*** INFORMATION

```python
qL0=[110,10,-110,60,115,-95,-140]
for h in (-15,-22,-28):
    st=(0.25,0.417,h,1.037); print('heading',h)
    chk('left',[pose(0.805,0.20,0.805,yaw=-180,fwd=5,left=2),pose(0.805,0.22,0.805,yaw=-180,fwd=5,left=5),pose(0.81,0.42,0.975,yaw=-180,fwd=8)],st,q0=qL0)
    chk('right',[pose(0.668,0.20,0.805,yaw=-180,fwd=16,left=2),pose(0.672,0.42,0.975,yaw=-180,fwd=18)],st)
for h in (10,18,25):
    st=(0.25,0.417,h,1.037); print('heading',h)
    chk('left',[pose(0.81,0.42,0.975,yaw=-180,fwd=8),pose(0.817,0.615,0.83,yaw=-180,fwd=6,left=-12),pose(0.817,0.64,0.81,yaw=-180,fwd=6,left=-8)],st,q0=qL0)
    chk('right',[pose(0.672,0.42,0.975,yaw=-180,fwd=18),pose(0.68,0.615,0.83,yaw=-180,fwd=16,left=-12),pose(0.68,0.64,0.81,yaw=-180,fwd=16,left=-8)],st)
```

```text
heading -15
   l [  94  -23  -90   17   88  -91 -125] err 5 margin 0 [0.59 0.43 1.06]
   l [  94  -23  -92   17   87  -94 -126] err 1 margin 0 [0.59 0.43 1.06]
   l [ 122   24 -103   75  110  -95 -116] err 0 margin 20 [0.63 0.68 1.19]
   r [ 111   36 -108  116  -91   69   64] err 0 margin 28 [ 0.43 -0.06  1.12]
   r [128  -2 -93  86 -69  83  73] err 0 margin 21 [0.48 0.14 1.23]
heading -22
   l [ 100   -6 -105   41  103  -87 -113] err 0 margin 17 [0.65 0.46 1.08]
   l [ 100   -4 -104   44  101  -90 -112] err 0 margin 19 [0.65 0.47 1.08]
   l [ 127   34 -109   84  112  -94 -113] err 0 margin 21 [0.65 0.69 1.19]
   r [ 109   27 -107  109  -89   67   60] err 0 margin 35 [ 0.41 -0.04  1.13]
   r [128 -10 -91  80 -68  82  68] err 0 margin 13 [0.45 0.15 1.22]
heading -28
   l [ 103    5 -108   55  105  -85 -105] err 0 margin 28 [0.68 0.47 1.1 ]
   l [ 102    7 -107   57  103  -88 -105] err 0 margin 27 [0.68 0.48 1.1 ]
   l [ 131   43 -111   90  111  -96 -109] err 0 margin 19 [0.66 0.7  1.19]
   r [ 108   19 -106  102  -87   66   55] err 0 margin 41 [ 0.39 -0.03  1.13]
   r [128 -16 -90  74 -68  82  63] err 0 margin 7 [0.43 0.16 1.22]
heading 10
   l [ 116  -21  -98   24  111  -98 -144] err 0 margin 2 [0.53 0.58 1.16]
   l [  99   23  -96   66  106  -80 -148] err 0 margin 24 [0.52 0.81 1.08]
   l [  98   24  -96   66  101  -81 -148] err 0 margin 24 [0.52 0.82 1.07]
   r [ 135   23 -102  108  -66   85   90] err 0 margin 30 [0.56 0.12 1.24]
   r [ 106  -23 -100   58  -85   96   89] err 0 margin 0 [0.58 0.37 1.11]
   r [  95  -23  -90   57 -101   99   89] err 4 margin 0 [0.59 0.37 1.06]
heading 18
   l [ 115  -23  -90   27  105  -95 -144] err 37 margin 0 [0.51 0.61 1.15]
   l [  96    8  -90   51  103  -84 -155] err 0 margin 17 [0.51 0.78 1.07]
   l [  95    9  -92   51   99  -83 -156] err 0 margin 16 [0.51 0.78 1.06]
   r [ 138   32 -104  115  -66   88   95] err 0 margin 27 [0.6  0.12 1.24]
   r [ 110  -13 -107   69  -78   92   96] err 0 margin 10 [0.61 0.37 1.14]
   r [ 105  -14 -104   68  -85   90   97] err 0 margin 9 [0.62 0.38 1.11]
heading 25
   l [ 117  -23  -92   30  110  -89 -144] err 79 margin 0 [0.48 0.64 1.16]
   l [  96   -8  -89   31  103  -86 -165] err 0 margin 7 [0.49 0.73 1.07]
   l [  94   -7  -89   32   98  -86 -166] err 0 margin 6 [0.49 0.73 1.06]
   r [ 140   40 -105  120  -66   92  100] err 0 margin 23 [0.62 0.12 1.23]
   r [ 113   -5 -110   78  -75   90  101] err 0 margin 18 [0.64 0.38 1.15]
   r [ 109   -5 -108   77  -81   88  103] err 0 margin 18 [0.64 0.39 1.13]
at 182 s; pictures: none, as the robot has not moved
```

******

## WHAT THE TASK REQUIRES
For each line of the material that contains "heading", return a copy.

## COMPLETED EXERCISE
    st=(0.25,0.417,h,1.037); print('heading',h)
    st=(0.25,0.417,h,1.037); print('heading',h)
heading -15
heading -22
heading -28
heading 10
heading 18
heading 25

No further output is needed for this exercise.